Daisho and dishonor

I presented several titles to play or try with the Spelens Hus group, and this is the one that received the most votes. I sometimes forget how well-established the voting practice is here in Sweden, especially for small project-oriented groups and workplaces. Once that vote hits the discussion, wham, that’s settled, sometimes unsettling in how thoroughly everyone moves on.

Briefly, The Mountain Witch is a multi-session but relatively short-term game with a distinct ending point. It concerns a group of ronin who have been hired to ascend Fujiyama (Mount Fuji) to slay the being who dwells at its peak, O-Yanma (the Mountain Witch). The logistic sequence of traversing the mountain and eventually confronting the Witch is not absolutely destined to occur, but its structure is in place as long as it can occur. Therefore,”can we get there, can we do it” is not a difficult task or even an strategic challenge.

What happens is what becomes of the individual ronin along the way: who they are revealed to be, what they want to gain, and what they may strive to become. The core mechanic is simple: fighting alone gets you injured and likely killed; fighting in groups gives you a somewhat good chance a lot of the time, but no more; aiding one another via trust triumphs. But trust is also the doorway to betrayal, and no one involved is “just” here to do the obvious job.

I came up with a clever tagline for the YouTube video captions, something like “A gathering of scum to do a hero’s job, or maybe it’s the other way around.” Surprisingly good if I say so myself, and now my permanently installed summary when preparing to play it.

Playing and posting about this game brings up a lot of hobby history for me. It may represent the cresting of the “first Forge,” from 2001 through 2005, across a whole range of variables which I might manage to articulate in a presentation for Seminar.

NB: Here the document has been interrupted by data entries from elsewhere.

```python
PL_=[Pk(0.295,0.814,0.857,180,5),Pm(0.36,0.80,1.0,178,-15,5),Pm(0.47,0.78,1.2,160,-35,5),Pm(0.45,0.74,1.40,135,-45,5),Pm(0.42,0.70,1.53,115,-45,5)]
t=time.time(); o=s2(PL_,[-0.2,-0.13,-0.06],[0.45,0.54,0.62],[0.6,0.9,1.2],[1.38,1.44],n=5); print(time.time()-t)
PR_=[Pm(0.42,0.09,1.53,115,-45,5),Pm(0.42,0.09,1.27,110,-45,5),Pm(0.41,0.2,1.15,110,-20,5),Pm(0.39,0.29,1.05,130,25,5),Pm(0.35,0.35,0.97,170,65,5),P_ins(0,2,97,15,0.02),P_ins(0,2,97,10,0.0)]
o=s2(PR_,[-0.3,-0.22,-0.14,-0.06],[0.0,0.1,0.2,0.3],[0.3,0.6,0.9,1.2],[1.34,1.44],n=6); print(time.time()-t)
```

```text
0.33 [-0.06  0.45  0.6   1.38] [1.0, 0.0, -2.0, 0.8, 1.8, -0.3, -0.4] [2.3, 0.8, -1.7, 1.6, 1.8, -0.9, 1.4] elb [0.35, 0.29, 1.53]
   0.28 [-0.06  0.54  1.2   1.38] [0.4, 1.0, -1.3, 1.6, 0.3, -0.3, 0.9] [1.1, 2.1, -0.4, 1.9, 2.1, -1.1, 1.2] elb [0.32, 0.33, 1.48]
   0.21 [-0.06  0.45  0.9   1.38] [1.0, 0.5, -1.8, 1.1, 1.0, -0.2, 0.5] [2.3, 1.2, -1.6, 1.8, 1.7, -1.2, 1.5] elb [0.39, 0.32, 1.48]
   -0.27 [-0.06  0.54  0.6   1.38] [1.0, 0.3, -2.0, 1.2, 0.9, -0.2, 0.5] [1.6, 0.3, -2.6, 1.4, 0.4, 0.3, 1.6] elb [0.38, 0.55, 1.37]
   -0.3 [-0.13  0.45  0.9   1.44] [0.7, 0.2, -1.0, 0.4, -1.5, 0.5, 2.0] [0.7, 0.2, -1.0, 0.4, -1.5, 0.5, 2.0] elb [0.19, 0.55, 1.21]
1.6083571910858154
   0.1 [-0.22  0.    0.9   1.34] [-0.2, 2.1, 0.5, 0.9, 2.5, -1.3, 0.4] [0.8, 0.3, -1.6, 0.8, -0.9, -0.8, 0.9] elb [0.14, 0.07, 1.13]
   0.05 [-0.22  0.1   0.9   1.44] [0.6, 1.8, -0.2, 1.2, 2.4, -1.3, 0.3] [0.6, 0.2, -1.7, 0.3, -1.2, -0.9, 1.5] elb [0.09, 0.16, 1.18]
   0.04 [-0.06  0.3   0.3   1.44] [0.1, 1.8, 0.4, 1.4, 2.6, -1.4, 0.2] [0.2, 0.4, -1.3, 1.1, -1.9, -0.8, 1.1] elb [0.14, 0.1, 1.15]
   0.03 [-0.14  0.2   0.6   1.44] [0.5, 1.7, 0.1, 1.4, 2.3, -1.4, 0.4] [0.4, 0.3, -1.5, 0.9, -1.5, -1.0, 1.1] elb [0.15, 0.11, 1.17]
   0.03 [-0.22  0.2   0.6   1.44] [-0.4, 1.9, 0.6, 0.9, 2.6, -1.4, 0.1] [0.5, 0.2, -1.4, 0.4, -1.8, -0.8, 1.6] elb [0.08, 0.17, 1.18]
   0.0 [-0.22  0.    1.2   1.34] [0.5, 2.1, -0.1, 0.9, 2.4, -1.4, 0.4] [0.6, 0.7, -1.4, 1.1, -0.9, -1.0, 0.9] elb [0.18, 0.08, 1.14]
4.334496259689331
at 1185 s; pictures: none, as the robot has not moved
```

Enthusing about the game itself is easy. I can bullet down a bunch of true things without rehearsing or drafting them:

  • It’s another example of peak design from someone who happened upon the Forge rather than founding it or defining it.
  • (I think) It’s the first example of a role-playing game which does not distinguish among player-characters: not by play-function role, by socio-ethnic types, nor even by any specific abilities or qualities.
  • Playing this game turns friends and acquaintances into stronger friends.
  • It provides the essential example of “the fruitful void,” in terms of the thing for which there is no game mechanic, and which is not once mentioned in the text.
  • It provides one of the best and most insightful statements for RPG design: “All conflict is a form of combat.”
  • It provides well-organized distribution of backstory authority with a formal but not laborious means of getting that content into (and from) play.
  • It firmly distinguishes between a character’s life/death state vs. a player’s ability to participate. Put simply, if your guy dies (and the damage/killing rules are savage), you keep playing with almost all the same mechanics, and some of them more powerful than they were before.
  • It’s one of the early examples of good “scorching” by me throughout its design, when I’d learned the lesson not to intrude upon what the designer wants to do.
  • It demonstrates celebration of a genre based on a faraway culture without lapsing into orientalism or other forms of objectification.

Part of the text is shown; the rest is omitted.